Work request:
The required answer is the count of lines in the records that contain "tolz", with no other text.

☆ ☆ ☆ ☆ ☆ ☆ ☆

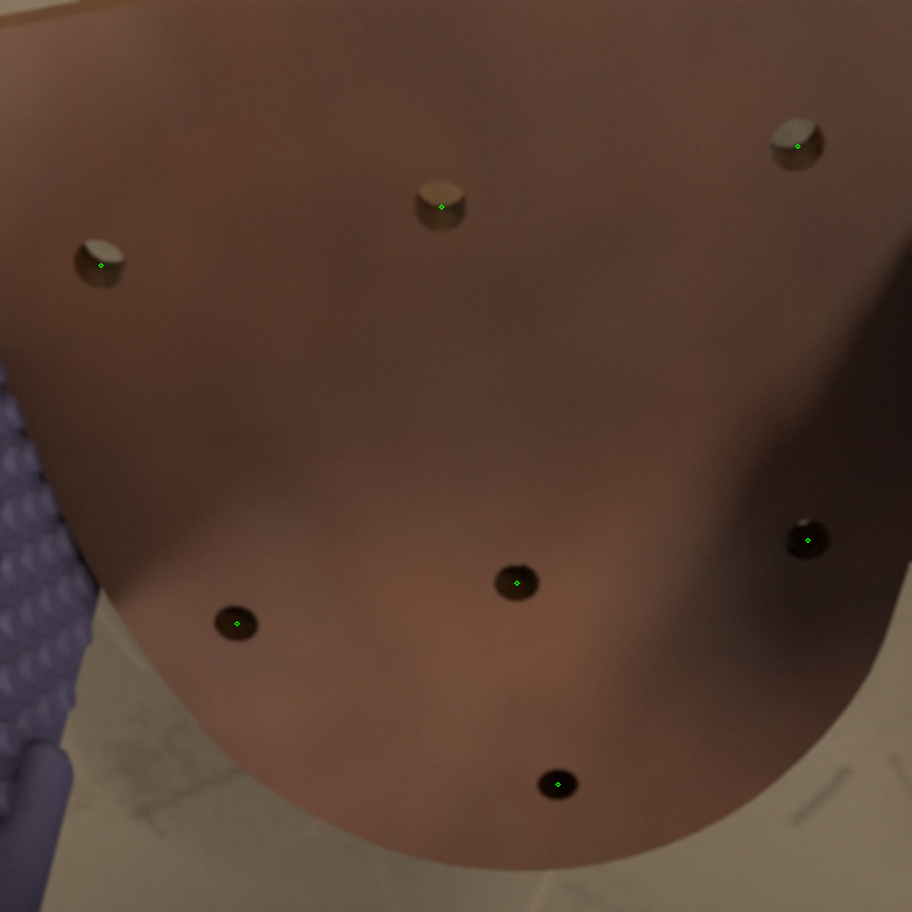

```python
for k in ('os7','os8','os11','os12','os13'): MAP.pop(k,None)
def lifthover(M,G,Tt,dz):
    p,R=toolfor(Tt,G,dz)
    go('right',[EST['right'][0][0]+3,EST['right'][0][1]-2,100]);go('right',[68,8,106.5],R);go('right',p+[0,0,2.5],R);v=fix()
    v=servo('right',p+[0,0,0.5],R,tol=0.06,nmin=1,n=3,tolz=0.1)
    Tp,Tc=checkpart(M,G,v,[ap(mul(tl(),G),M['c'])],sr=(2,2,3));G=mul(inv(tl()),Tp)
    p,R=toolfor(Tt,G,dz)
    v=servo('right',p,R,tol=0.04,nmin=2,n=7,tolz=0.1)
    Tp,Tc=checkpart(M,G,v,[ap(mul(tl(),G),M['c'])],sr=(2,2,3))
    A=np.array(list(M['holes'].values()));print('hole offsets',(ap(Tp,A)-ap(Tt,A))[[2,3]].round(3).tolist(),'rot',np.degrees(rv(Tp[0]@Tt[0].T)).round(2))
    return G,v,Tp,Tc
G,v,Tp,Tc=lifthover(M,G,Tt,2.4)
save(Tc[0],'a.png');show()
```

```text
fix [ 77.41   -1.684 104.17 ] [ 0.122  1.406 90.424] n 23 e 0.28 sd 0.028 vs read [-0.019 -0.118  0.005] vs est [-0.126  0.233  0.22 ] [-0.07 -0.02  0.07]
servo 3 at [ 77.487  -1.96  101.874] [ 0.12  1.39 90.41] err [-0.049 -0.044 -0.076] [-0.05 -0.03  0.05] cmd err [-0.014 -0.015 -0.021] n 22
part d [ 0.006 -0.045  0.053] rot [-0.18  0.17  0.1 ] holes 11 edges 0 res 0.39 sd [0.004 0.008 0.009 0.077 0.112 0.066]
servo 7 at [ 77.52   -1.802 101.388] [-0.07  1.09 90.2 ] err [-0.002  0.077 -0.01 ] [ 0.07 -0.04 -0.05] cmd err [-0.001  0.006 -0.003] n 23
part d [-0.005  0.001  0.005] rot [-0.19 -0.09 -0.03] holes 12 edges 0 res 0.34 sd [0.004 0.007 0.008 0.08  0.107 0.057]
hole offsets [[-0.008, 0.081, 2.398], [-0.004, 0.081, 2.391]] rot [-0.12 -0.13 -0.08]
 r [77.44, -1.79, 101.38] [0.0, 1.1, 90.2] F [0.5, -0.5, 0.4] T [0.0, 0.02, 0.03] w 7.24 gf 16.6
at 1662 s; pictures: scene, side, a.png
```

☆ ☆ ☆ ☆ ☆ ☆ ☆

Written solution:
2